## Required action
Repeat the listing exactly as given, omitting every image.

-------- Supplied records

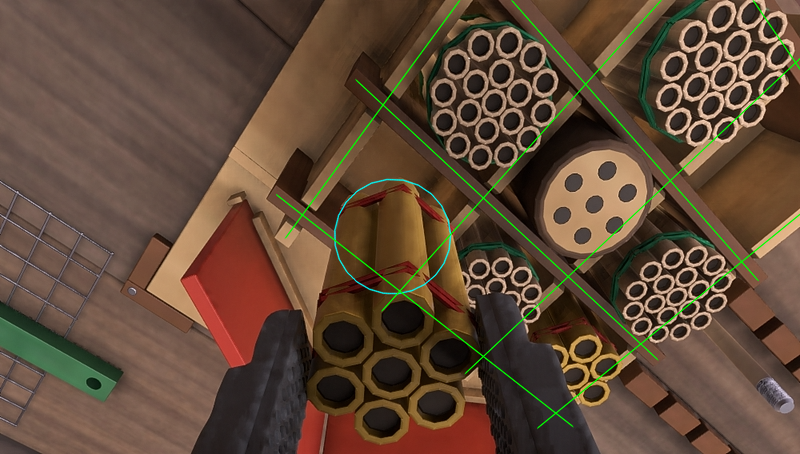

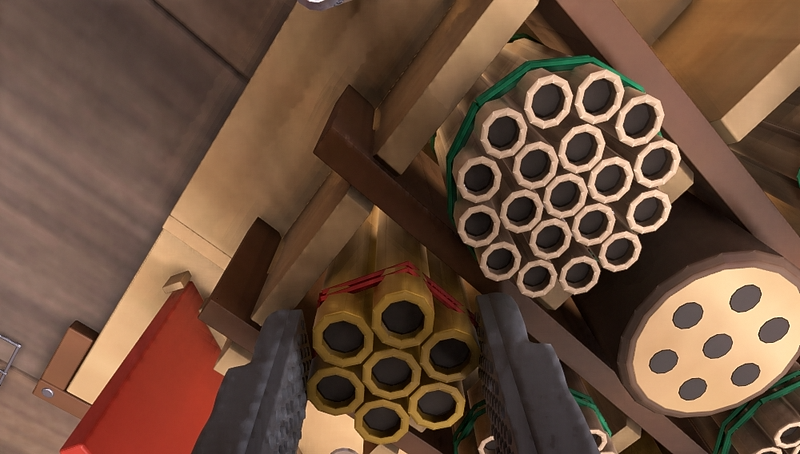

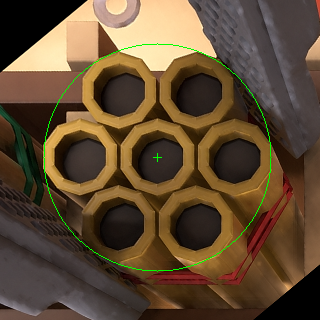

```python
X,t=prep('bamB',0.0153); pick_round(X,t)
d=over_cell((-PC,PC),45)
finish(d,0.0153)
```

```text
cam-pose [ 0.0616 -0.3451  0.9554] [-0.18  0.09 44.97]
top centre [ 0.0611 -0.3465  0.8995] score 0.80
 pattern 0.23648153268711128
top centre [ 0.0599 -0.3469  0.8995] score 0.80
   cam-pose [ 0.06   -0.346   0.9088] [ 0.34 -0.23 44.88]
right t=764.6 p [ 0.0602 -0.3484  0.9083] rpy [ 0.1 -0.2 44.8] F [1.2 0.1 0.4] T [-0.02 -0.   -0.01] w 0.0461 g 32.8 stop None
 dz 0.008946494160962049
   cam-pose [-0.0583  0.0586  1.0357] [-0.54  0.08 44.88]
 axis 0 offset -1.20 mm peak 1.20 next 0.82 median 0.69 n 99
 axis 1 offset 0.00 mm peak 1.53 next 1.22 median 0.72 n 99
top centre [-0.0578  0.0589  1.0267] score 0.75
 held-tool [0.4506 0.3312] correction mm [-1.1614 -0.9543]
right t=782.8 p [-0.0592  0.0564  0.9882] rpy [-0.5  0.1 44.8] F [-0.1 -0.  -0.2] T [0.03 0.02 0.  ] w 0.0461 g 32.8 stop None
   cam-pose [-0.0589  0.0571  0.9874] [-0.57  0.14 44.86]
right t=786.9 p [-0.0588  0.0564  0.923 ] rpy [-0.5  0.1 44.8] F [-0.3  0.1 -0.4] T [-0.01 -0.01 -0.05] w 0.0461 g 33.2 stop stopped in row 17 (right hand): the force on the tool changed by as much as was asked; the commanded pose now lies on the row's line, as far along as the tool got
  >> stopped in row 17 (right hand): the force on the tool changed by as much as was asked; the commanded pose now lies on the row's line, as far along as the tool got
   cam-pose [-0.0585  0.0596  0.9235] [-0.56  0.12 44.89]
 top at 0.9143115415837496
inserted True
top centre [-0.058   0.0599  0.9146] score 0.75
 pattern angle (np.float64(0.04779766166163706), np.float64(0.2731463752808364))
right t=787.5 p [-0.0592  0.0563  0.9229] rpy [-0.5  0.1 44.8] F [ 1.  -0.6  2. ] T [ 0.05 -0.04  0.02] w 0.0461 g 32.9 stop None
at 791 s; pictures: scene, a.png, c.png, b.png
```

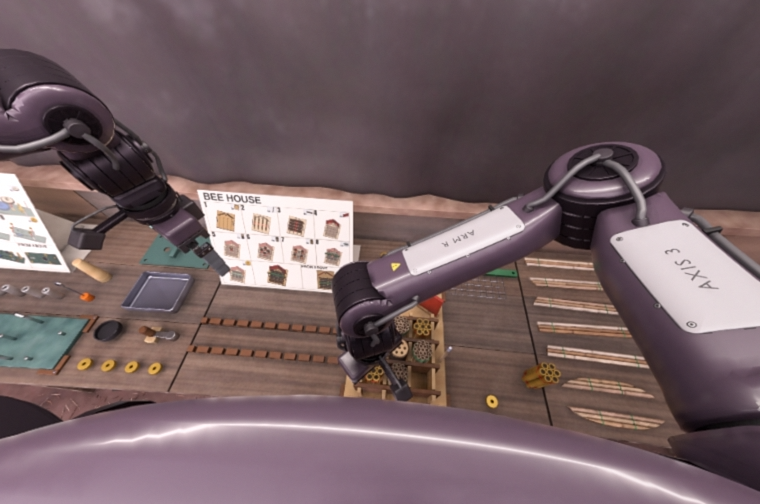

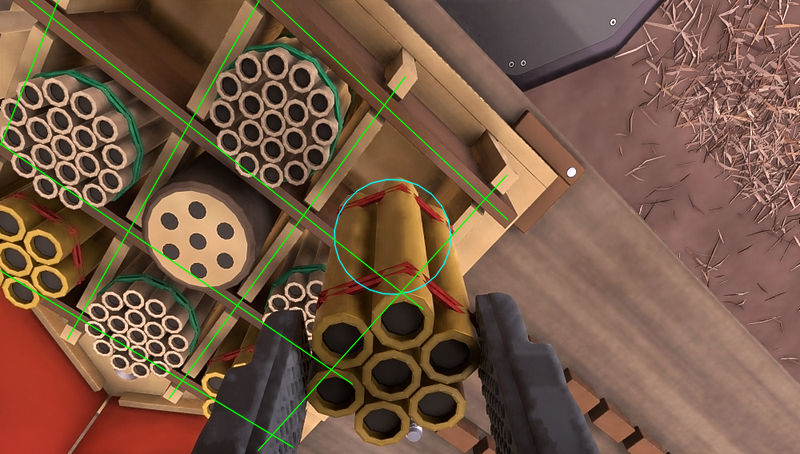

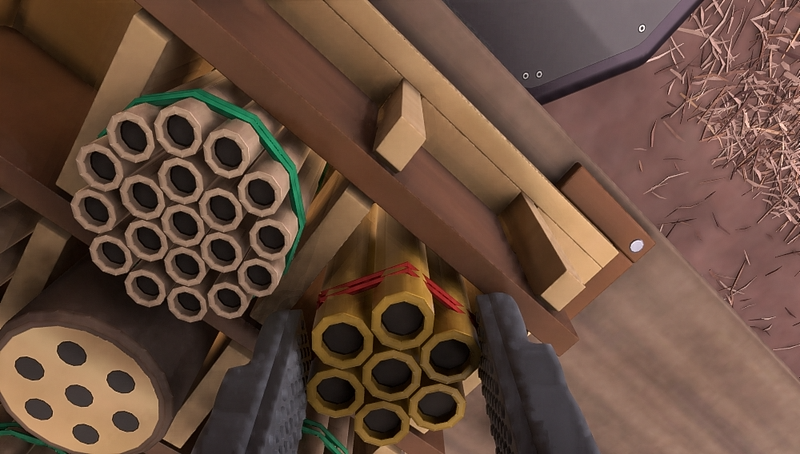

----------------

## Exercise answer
```python
X,t=prep('bamB',0.0153); pick_round(X,t)
d=over_cell((-PC,PC),45)
finish(d,0.0153)
```

```text
cam-pose [ 0.0616 -0.3451  0.9554] [-0.18  0.09 44.97]
top centre [ 0.0611 -0.3465  0.8995] score 0.80
 pattern 0.23648153268711128
top centre [ 0.0599 -0.3469  0.8995] score 0.80
   cam-pose [ 0.06   -0.346   0.9088] [ 0.34 -0.23 44.88]
right t=764.6 p [ 0.0602 -0.3484  0.9083] rpy [ 0.1 -0.2 44.8] F [1.2 0.1 0.4] T [-0.02 -0.   -0.01] w 0.0461 g 32.8 stop None
 dz 0.008946494160962049
   cam-pose [-0.0583  0.0586  1.0357] [-0.54  0.08 44.88]
 axis 0 offset -1.20 mm peak 1.20 next 0.82 median 0.69 n 99
 axis 1 offset 0.00 mm peak 1.53 next 1.22 median 0.72 n 99
top centre [-0.0578  0.0589  1.0267] score 0.75
 held-tool [0.4506 0.3312] correction mm [-1.1614 -0.9543]
right t=782.8 p [-0.0592  0.0564  0.9882] rpy [-0.5  0.1 44.8] F [-0.1 -0.  -0.2] T [0.03 0.02 0.  ] w 0.0461 g 32.8 stop None
   cam-pose [-0.0589  0.0571  0.9874] [-0.57  0.14 44.86]
right t=786.9 p [-0.0588  0.0564  0.923 ] rpy [-0.5  0.1 44.8] F [-0.3  0.1 -0.4] T [-0.01 -0.01 -0.05] w 0.0461 g 33.2 stop stopped in row 17 (right hand): the force on the tool changed by as much as was asked; the commanded pose now lies on the row's line, as far along as the tool got
  >> stopped in row 17 (right hand): the force on the tool changed by as much as was asked; the commanded pose now lies on the row's line, as far along as the tool got
   cam-pose [-0.0585  0.0596  0.9235] [-0.56  0.12 44.89]
 top at 0.9143115415837496
inserted True
top centre [-0.058   0.0599  0.9146] score 0.75
 pattern angle (np.float64(0.04779766166163706), np.float64(0.2731463752808364))
right t=787.5 p [-0.0592  0.0563  0.9229] rpy [-0.5  0.1 44.8] F [ 1.  -0.6  2. ] T [ 0.05 -0.04  0.02] w 0.0461 g 32.9 stop None
at 791 s; pictures: scene, a.png, c.png, b.png
```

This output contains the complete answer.